広島の現状は? 岐路に立つデパート業界

投資ファンドへの売却や相次ぐ閉店。そして、大規模な店舗の改装など、

岐路に立つのがデパート業界です。広島の2店舗を例に、その行方を探ります。

8月31日。営業終了を見届けようと、そごう広島店の新館の前には

多くの人が集まっていました。

■竹内嘉菜記者リポート

「午後7時40分です。今、従業員の方が2人出てきてお辞儀をしました。多くの人から愛されたそごう新館は、これで29年間の歴史に幕を下ろしました」

■訪れた夫婦

「普段より楽しくなるような買い物がたくさんできるところだったので

今日でなくなるのはちょっと寂しい気持ちになる」

■訪れた女性

「感謝の気持ちでいっぱいです。本当にそごうが大好きだったので悲しいし、どこに行っても思い出があるので涙が出そうだった」

そごう広島店は、8月31日閉館した「新館」の売り場の一部を

「本館」に移すなど、2025年春まで改装を続けます。

一方、福屋広島駅前店は9月1日から新たな形での営業です。

入居する商業施設「エールエールA館」への中央図書館の移転に伴い、

地下1階から9階まであった売り場を5階までに集約しました。

■福屋広島駅前店 鈩前浩二店長

「今までの婦人服売り場、紳士服売り場というのではなく、洋服もあれば食品もある、リビング用品もあるようなカテゴリーをミックスしてライフスタイルを提案するようなお店を目指しています」

広島初のサービスも導入しました。6階から3階に移った婦人用の肌着売り場では、専用の個室で客自らが全身を撮影。体の18か所のデータを測定出来ます。デパート離れが著しいとされる若い世代をターゲットに、客それぞれのニーズに合わせた商品の提案を目指します。

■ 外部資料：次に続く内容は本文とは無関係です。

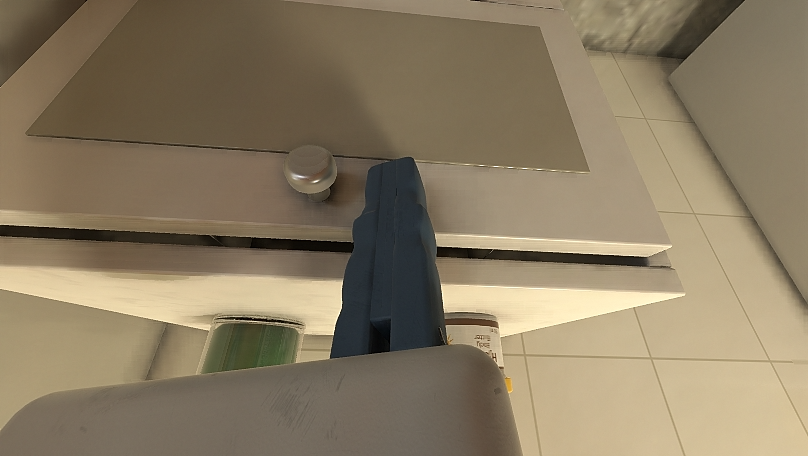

2026年度に開館予定の中央図書館は、建物の8階から10階に入居。

読書しながら飲食できるカフェスペースのほか、読み聞かせルームや子ども用のスペースなども新たに整備します。

さらに、2025年春にはJR広島駅の新しい駅ビルが開業。

歩行者専用の橋で福屋の2階部分と結ばれる予定で、客の利便性向上を図ります。

■福屋広島駅前店 鈩前浩二店長

「駅周辺として街になってにぎわいができることを期待しておりますし、

カジュアルもあり、ハレの日の商品もあり、1ランク上の日常をご提案したい」

福屋広島駅前店は順次改装をすすめ、2026年春に全館が改装を終えて

開店する予定です。

郊外への大型店進出やネット通販の拡大など、デパートを取り巻く環境は

大きく変化しています。そんな逆風に閉店や改装で対峙する、デパート業界の模索が続きます。